Die amerikanische Wissenschaftlerin Sara Lazar von der Harvard Medical School hat mit ihren Untersuchungen langjähriger Meditierender herausgefunden, dass die typische altersbedingte Abnahme der frontalen Großhirnrinde bei ihnen ausgeblieben ist. Mehr noch: Die frontale Großhirnrinde vergrößert partiell ihr Volumen. Und auch auf das Gefühlsleben hat die Meditation einen direkten Effekt - dies belegen die Versuche Tania Singers, der Tochter Wolf Singers, Hirnforscherin und Professorin an der Universität Zürich, mit Matthieu Ricard. Dieser kann emotionale Zustände wie Schmerz, Ekel, Mitgefühl und Freude bewusst und graduell herstellen. Das zeugt von einem feinen Differenzierungsvermögen und das wiederum von einer besonderen kognitiven Kontrolle.
Wie steht es also um den freien Willen des Menschen? Ein weites Feld, sagt Wolf Singer, im Gespräch mit Matthieu Ricard und schlägt vor, in einem nächsten Buch darauf zurückzukommen. Fest steht, dass auch die Buddhisten das Ich und dessen Willensfreiheit für eine Illusion halten: "Weil die nicht so sehr von der Autonomie des Ichs ausgehen, das allein für sich, verantwortlich, frei, jeweils das tun und lassen kann, was es will. Sondern das ist immer zu sehen im Gesamtkontext. Und auch die Buddhisten kommen zu dem Schluss, dass das Gehirn ein im Wesentlichen selbst organisierendes System sein muss. Das sehr verteilt organisiert ist und sich nur auf der Plattform des Bewusstseins vereint. Und das passt nicht schlecht zu dem, was die Neurobiologie auch sagt. Und passt überhaupt nicht zu dem, was zum Beispiel Descartes gesucht hat, nämlich so ein Zentrum im Gehirn, das alles macht", so Wolf Singer.
Der Dalai Lama ist selbst sehr stark am Austausch mit westlichen Wissenschaftlern interessiert. Insbesondere das Mind-and-Life-Institute in den USA, in dem auch Wolf Singer und Matthieu Ricard aktiv sind, bemüht sich um einen Dialog von Ost und West. Und natürlich lockt die Sehnsucht, das Unerklärliche erklärbar machen zu wollen. Was hat es mit dem menschlichen Bewusstsein auf sich? Ist es nur ein Produkt der Evolution?
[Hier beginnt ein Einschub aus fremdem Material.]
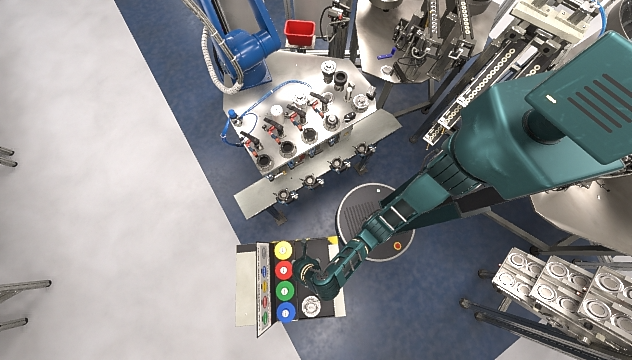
Der rumänisch-französische Philosoph Emil Cioran schrieb einmal: "Wegen all des Sibirischen, was sie beinhaltet, verlangt unsere Natur nach den Heiligen." Und der rumänische Religionswissenschaftler Mircea Eliade sah im Spirituellen eine unentrinnbare Kraft. Die Hirnforschung hat in den letzten Jahren unser Bild vom Menschen infrage gestellt. Der Dialog mit dem Buddhismus verhindert, uns als kalte Bioautomaten zu begreifen - getrieben von unseren Genen und elektronischen Impulsen. In ihm kommen eine Liebe zum Menschsein und soziale Werte zum Tragen.
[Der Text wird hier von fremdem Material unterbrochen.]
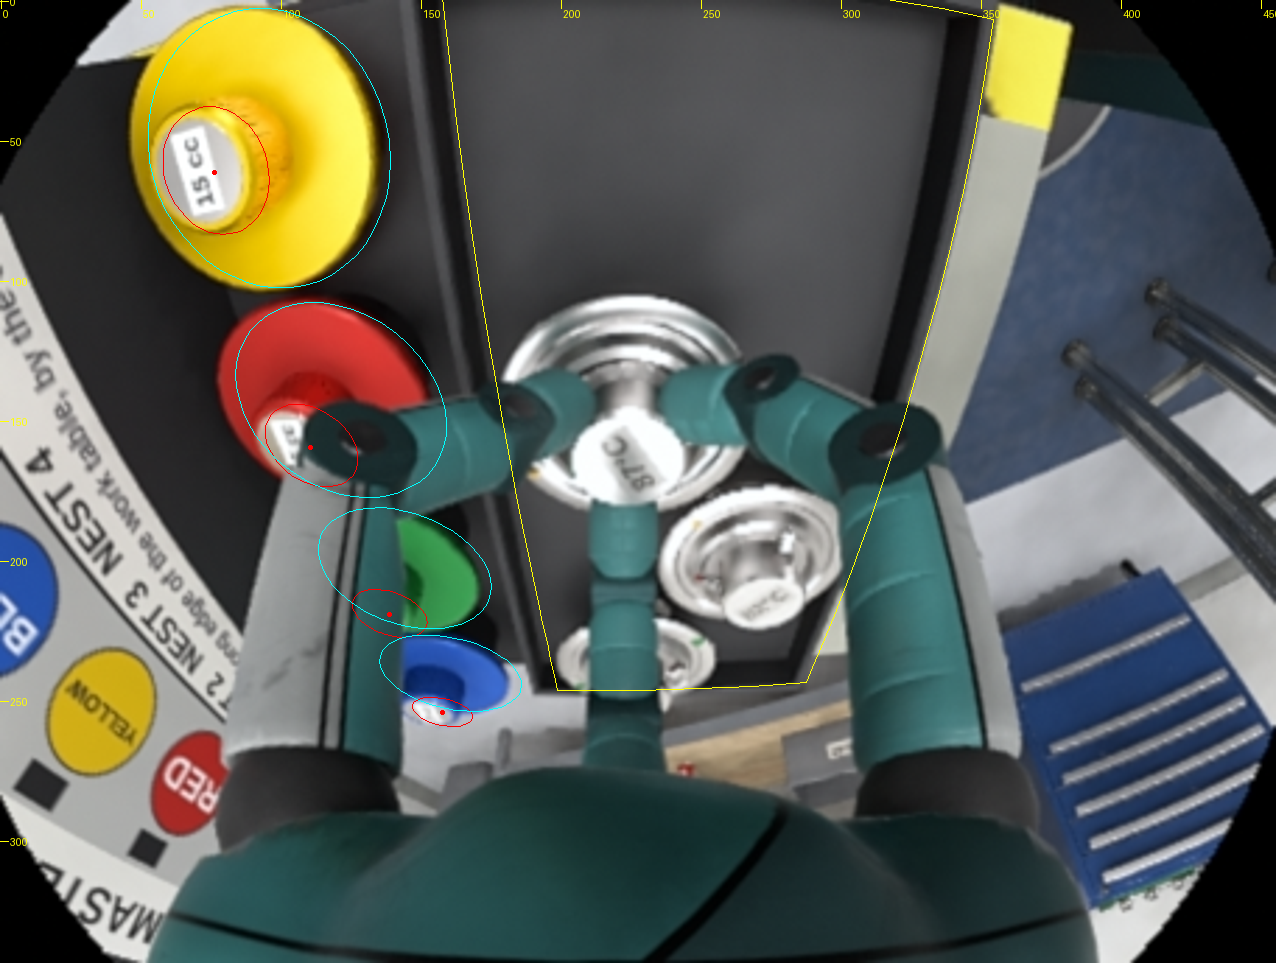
Und so erscheinen auch Wolf Singers Thesen in einem neuen Licht: Sie sind durchaus vereinbar mit der spirituellen und kreativen Dimension des Buddhismus. Der edition unseld ist es mit diesem Buch gelungen, ihrem eigenen Anspruch gerecht zu werden: eine aktuelle Debatte zwischen Natur- und Geisteswissenschaften transparent zu machen. "Hirnforschung und Meditation" ist keine verquarzte Fachsimpelei, sondern ein Blick in die Praxis. Das Match, das hier gespielt wird - Mönch trifft Hirnforscher -, lässt einen schmunzeln und gleichzeitig auch mit Neugier auf eine Fortsetzung warten.
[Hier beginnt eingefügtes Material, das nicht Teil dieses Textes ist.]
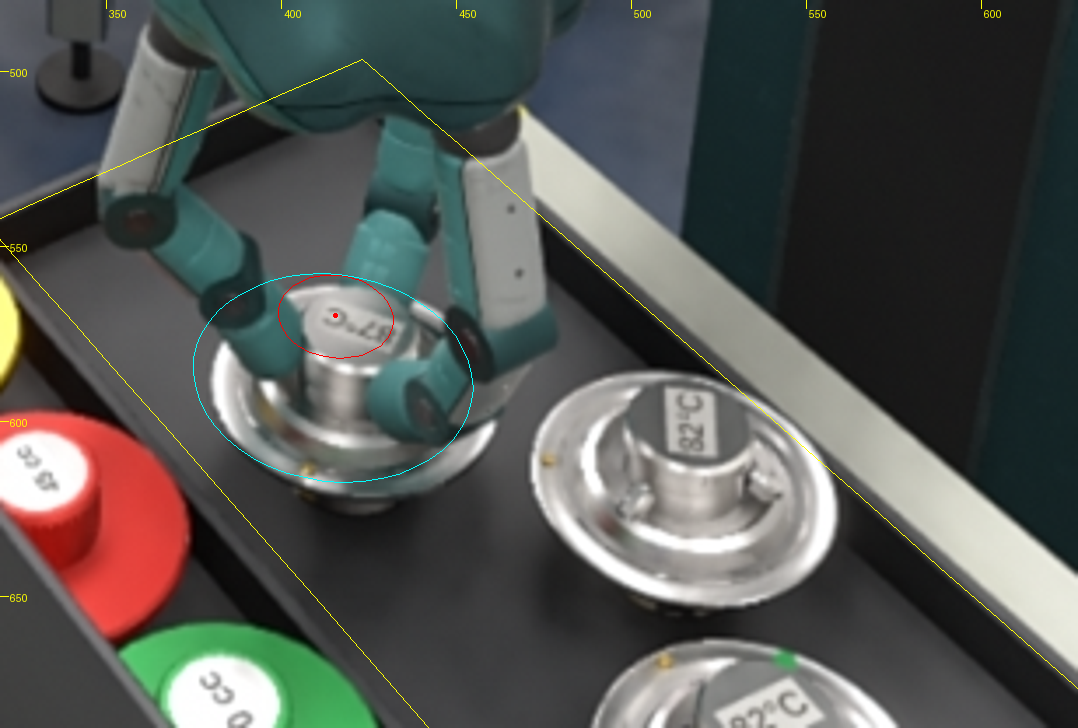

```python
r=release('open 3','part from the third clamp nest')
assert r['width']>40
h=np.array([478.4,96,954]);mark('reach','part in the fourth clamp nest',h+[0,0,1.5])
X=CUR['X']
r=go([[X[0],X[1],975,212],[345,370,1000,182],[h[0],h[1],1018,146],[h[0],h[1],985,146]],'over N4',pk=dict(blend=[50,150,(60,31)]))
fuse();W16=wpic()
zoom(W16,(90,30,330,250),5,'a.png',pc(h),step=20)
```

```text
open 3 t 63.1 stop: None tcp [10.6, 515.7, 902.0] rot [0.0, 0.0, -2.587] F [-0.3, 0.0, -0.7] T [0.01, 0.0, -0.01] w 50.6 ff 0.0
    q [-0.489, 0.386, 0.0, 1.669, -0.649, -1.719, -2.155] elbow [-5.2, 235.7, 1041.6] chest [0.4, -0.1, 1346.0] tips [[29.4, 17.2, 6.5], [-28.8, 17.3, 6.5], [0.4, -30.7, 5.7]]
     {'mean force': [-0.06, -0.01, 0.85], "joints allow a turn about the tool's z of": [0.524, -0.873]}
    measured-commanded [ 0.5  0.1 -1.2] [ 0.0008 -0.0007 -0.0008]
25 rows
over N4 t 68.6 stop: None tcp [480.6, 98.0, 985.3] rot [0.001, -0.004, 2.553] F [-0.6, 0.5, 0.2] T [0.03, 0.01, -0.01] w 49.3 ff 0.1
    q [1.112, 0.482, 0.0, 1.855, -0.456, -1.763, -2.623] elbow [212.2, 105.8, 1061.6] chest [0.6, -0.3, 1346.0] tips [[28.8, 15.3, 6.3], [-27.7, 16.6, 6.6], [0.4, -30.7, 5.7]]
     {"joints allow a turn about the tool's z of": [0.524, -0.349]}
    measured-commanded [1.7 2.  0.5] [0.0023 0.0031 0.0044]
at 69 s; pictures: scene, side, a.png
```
Auch wenn die Tatsache absurd ist, dass die Hirnforschung erst heute auf die Idee kommt, das alte Wissen der buddhistischen Philosophie ernst zu nehmen und zu Rate zu ziehen: Die Offenheit beider Positionen, von Wolf Singer wie von Matthieu Ricard, sorgt dafür, dass dieser Dialog überhaupt stattfinden kann.